After a while I turned from floating on my belling to sitting reclined against the back of the tub.  At 11:40 a.m., after pushing through a few more pressure waves in this position, Jane's head slipped out. A moment later her body slipped out. Then I pulled her up to my chest. It all seemed to happen so quickly and it took me a little while to process it all. When I looked down at her she was so beautiful! I told my sister to go get my kids so they could meet their baby sister. They were there almost instantly. They all came in so quietly-- they somehow just knew how to reverence the sacredness of her arrival. It was so sweet and wonderful to have them all there.
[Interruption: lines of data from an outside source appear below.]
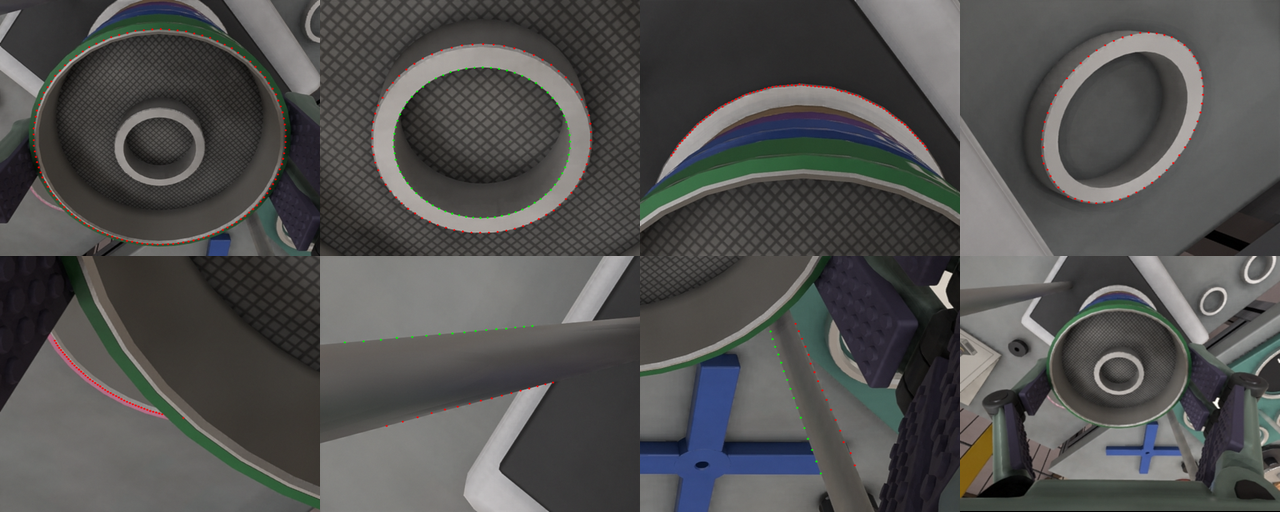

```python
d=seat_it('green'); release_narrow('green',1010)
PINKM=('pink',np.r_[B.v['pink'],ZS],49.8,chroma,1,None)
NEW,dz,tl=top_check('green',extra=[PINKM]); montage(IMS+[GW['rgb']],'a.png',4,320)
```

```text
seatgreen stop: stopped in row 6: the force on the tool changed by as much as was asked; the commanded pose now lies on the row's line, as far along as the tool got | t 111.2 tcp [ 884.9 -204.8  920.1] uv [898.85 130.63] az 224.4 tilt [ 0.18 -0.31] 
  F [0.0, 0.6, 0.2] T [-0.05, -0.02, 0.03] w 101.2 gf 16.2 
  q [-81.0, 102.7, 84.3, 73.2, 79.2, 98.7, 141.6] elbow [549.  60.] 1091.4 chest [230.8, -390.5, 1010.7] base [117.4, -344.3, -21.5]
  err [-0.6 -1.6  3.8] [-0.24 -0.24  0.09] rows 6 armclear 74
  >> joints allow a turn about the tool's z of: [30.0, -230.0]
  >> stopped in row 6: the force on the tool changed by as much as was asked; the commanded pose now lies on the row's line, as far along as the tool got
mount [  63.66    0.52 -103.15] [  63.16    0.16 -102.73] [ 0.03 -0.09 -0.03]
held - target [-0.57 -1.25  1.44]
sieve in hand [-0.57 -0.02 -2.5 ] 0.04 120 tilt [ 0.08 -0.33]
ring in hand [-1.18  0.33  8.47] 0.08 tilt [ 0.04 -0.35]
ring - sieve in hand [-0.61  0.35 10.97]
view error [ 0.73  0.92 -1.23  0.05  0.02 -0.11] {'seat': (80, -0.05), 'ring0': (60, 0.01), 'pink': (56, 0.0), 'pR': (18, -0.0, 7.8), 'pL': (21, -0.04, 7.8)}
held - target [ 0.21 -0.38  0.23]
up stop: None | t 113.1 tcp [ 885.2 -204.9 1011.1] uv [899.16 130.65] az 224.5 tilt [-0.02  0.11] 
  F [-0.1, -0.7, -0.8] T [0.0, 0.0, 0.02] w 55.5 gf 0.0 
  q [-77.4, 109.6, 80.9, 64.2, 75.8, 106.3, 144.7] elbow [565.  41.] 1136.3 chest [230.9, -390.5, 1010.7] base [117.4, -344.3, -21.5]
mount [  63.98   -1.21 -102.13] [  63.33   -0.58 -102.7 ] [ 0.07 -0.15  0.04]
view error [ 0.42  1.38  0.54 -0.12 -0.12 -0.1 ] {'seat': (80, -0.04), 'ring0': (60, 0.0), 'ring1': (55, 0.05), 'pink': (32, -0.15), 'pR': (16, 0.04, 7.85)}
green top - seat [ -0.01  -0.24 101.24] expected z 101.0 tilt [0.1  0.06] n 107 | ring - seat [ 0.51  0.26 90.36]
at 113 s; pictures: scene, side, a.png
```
Just minutes after her birth, Jake said, "That was so easy!"  Everyone laughed and Jack, my oldestsaid, "Dad, you didn't have to do it!" But, he was right--it just seemed so simple and natural to be at home, surrounded by those that I love. It didn't feel like a big, dramatic affair--it was just how I hoped it would be; no, it was better than I hoped it would be.

Jane's birth was so beautiful. She was born on her brother Sam's birthday. It was such a tender mercy that she decided to come on that day. There were so many things that I wished would have happened differently at Sam's birth and many things that were painful for me to remember when I would think of that day. My heart is so full of gratitude that God had a perfect plan. My pain was so deep, but now I feel exquisite joy and gratitude. The difficulties of Sam's birth, 6 years ago, is what propelled me to seek for something better and I am now grateful for that experience. Jane and Sam's birthdays will hold an entire new meaning for me--a new birth in so many ways.